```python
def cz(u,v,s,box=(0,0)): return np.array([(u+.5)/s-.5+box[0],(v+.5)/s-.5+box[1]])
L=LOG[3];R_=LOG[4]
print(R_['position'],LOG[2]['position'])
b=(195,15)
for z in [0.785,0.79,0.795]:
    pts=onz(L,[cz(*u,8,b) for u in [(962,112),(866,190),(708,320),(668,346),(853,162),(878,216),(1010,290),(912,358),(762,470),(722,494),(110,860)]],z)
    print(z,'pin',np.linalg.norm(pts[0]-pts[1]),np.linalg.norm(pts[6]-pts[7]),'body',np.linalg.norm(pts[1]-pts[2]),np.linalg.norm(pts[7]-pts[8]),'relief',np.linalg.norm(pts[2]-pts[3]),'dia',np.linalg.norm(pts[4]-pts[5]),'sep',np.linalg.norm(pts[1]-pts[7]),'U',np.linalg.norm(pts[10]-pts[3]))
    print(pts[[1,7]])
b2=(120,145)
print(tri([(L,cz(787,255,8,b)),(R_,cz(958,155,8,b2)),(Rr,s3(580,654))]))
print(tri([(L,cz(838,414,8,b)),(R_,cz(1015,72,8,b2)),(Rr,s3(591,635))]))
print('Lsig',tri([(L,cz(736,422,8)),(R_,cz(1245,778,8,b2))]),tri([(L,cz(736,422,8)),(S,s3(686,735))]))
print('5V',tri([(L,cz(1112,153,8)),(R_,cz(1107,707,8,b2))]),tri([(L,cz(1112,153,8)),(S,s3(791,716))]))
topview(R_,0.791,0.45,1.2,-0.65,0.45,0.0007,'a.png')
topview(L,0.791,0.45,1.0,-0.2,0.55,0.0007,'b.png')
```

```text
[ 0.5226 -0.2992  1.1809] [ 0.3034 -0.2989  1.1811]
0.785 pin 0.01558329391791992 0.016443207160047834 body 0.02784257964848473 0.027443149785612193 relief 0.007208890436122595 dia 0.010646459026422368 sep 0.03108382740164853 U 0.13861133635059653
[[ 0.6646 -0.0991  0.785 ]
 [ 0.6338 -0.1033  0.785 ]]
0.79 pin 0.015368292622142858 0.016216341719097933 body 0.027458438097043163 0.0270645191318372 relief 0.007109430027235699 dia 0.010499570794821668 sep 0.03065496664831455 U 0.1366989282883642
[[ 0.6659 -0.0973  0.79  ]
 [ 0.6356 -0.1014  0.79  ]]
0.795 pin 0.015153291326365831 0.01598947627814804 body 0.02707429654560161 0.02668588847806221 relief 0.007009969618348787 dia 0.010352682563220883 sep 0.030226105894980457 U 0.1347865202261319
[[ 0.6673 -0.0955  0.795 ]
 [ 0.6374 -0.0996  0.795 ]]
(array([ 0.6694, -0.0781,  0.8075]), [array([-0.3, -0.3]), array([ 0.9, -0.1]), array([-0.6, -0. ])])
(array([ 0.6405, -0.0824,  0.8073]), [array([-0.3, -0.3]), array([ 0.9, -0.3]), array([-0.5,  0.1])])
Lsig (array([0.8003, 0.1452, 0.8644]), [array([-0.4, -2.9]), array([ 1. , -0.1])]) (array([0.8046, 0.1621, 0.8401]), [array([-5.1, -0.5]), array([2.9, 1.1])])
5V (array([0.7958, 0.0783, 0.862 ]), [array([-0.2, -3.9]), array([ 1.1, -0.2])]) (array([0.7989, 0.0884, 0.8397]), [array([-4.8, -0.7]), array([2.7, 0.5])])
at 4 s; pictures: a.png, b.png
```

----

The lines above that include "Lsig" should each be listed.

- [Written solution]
print('Lsig',tri([(L,cz(736,422,8)),(R_,cz(1245,778,8,b2))]),tri([(L,cz(736,422,8)),(S,s3(686,735))]))
Lsig (array([0.8003, 0.1452, 0.8644]), [array([-0.4, -2.9]), array([ 1. , -0.1])]) (array([0.8046, 0.1621, 0.8401]), [array([-5.1, -0.5]), array([2.9, 1.1])])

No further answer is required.